L’été n’est pas terminé et cela tombe bien pour ce livre que l’on peut abandonner sur le transat le temps d’aller se baigner et même le finir plus tard au bureau avec des grains de sable qui tomberont joliment sur le tapis de souris. Vu qu’il s’agit de nouvelles il est idéal pour une lecture intermittente. Son auteur est l’américaine Eve Babitz, enfin traduite en français par les éditions Gallmeister.
Elle a accédé à la notoriété en 1963 en posant nue face à Marcel Duchamp autour d’une table d’échecs. Son livre raconte avec talent ses péripéties parfaitement facultatives dans le Los Angeles des années soixante dix. En s’adressant à ses lecteurs, elle en profite pour tenter de contacter un des hommes qu’elle aime. Le préambule de sa première nouvelle est « Mon chéri, je sais que l’art du roman ne t’intéresse pas mais peut-être apprécieras-tu le passage sur Forest Lawn ».
Les textes de Eve Babitz pourraient être insipides sous la plume d’un (e) autre, mais son humour, additionné de la lucidité décavée de quelqu’un qui boit et absorbe toutes sortes de drogues, leur donne un éclairage singulier et attachant, que le sujet soit un parking ou une soirée chez des gens qui n’ont rien à dire.
Née en 1943, celle qui se dit blonde avec du « monde au balcon » utilise différents préceptes personnels pour faire en sorte que la vie fonctionne. De la même façon écrit-elle qu’il suffit de laver sa voiture pour qu’il pleuve, si l’on veut faire venir un amoureux, on aura soin de préparer en pyjama une saucisse à l’ail. Pour que le destin s’en mêle il faut « montrer à Dieu que vous envisagez sérieusement de rester chez vous et d’être vertueux ». Et alors qu’elle était en train de préparer des œufs brouillés en vue de les avaler devant une rediffusion de Saratoga Trunk, Dieu fit justement en sorte qu’on l’appelât pour aller voir, en bonne compagnie, un match de baseball opposant les Dodgers aux Giants.
Sur le livre de cette désenchantée toujours en forme malgré tout ce qu’elle avale, le New York Times a dit qu’il s’agissait d’un ouvrage « sensuel, raffiné, spirituel » doté d’un « phrasé au charme lumineux digne de Fitzgerald ». Et ce n’est pas faux en dépit d’une traduction qui s’emmêle parfois les pinceaux entre le passé simple et l’imparfait. Rien de trop gênant cependant.

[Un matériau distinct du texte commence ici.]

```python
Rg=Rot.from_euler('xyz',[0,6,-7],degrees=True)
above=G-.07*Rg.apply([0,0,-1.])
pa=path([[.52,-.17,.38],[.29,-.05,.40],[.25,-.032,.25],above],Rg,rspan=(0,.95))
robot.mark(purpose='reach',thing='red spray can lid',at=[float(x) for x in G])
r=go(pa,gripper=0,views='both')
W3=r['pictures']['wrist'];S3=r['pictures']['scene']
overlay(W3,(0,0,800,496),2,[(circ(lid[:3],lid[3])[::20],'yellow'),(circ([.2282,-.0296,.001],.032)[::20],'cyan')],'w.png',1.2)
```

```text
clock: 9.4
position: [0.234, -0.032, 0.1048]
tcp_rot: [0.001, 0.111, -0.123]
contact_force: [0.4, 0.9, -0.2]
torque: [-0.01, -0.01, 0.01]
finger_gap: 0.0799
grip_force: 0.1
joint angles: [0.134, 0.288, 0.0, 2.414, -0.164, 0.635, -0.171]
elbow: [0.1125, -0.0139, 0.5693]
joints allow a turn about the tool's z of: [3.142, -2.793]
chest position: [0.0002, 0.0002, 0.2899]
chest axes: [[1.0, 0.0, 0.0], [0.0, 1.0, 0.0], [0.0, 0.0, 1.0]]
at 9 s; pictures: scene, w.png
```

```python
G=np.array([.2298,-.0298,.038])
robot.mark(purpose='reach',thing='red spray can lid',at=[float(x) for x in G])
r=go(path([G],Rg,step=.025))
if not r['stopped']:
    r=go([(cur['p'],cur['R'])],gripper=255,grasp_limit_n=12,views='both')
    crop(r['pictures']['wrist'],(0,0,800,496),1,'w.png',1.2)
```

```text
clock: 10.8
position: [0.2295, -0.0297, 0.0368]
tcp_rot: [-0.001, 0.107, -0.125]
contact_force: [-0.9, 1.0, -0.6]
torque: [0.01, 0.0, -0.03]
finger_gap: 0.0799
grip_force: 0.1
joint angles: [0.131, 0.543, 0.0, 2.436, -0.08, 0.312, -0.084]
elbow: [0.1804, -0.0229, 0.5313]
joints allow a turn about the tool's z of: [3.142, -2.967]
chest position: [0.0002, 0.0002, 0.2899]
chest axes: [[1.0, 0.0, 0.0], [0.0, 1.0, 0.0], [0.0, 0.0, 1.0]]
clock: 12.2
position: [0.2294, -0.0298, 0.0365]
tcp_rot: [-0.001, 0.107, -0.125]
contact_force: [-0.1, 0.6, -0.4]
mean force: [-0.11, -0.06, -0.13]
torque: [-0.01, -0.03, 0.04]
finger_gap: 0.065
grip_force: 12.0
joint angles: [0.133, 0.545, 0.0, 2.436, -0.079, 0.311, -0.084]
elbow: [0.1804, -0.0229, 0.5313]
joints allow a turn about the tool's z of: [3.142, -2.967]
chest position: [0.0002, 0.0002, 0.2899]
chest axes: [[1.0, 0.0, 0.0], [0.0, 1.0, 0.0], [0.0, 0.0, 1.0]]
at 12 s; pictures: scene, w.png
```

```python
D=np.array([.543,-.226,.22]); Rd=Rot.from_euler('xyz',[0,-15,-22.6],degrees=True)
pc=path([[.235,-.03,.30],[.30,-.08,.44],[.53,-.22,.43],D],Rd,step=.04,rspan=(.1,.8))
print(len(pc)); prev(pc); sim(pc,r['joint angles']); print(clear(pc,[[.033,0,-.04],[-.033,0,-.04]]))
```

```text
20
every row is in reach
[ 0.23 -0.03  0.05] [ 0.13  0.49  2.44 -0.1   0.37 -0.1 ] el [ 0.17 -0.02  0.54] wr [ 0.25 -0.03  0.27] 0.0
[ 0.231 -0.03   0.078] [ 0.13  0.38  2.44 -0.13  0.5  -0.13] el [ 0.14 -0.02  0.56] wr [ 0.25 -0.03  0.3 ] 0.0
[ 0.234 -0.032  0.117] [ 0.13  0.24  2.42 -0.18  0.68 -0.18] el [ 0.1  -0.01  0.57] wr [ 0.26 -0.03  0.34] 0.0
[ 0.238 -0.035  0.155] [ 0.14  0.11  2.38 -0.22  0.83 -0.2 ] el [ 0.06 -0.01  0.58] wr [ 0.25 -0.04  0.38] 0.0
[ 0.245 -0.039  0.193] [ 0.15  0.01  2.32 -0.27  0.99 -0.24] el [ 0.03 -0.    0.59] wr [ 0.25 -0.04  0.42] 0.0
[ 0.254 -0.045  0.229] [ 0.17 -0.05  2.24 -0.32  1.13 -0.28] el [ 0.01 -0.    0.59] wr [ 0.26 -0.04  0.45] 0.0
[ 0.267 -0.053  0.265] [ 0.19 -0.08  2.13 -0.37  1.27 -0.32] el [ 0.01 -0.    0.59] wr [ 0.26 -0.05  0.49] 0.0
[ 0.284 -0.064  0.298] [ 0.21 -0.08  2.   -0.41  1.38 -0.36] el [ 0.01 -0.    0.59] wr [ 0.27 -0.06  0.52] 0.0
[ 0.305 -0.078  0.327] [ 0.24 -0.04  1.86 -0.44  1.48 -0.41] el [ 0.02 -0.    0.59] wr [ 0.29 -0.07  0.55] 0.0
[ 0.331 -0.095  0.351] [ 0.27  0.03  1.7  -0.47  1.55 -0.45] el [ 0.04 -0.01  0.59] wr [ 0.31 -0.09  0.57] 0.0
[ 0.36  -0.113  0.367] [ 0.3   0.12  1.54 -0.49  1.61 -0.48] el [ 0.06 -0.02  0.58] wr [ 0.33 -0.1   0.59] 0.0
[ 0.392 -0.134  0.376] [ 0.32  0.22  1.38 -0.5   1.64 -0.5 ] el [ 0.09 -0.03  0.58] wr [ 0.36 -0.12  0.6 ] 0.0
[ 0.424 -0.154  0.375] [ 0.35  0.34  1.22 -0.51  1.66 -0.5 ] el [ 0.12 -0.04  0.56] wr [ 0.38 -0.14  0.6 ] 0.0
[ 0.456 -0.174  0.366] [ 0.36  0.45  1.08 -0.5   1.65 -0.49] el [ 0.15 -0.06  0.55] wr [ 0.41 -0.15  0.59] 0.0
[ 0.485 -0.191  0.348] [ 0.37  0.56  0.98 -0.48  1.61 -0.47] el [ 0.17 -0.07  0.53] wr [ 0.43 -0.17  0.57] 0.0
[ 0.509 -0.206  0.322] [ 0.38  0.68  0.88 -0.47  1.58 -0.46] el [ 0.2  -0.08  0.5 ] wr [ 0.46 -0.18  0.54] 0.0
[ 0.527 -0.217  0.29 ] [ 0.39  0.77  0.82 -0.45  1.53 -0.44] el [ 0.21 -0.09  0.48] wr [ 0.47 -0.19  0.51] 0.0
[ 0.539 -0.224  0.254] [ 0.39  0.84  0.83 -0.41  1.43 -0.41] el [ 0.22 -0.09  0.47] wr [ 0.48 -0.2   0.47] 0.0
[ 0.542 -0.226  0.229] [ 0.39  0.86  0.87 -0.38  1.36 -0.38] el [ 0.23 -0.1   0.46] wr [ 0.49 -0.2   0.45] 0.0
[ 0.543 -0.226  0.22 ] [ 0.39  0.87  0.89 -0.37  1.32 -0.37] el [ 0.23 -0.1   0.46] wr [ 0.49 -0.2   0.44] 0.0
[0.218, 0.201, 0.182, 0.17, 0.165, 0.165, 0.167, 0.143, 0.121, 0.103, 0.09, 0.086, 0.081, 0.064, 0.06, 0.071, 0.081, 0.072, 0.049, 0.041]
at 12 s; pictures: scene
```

Un jour qu’elle se trouve dans une soirée ennuyeuse au milieu de gens ennuyeux à Emerald Bay, elle tente de donner une consistance à une certaine Beth. Ce passage est révélateur de sa façon de voir crûment les choses et d’appréhender cyniquement la vie quoique celui-ci soit singulièrement amer : « quand Beth apparut dans le salon et que j’étais d’une humeur inspirée par Shawn, je décidai de mémoriser son visage afin de le reconnaître la prochaine fois que je la verrais. Mais plus j’essayais de trouver sur quoi me fixer, plus elle devenait floue ». Juste un peu plus tard, elle apprendra que Beth s’est suicidée au Seconal. Eve Babitz ajoute à son propos qu’elle aurait été « incapable de vivre la vie qu’elle vivait, toute d’isolation et de vide et de propreté ». Constat saignant d’un auteur qui avait de son côté trouvé la méthode pour survivre jusqu’à nos jours sans mégoter sur les risques qu’elle prenait.
Le journaliste expert de Los Angeles Philippe Garnier, (qui a fait découvrir Charles Bukowski aux Français) a raconté dans Les Inrockuptibles qu’il avait essayé de venir la voir en auto-stop dans les années soixante dix. Apprenant son moyen de transport, elle lui avait répondu « ne viens pas à Los Angeles sans voiture ni argent, cela ne se fait pas ».
Pour le coup ce petit livre de poche ne vaut que onze euros et vous ballade dans un univers révolu, tout à la fois triste, cocasse et déjanté, avec une drôle écriture qui vous raccroche bizarrement à chaque fois que vous croyez perdre pied.
PHB
Eve Babitz. Jours tranquilles, brèves rencontes. Editions Gallmeister.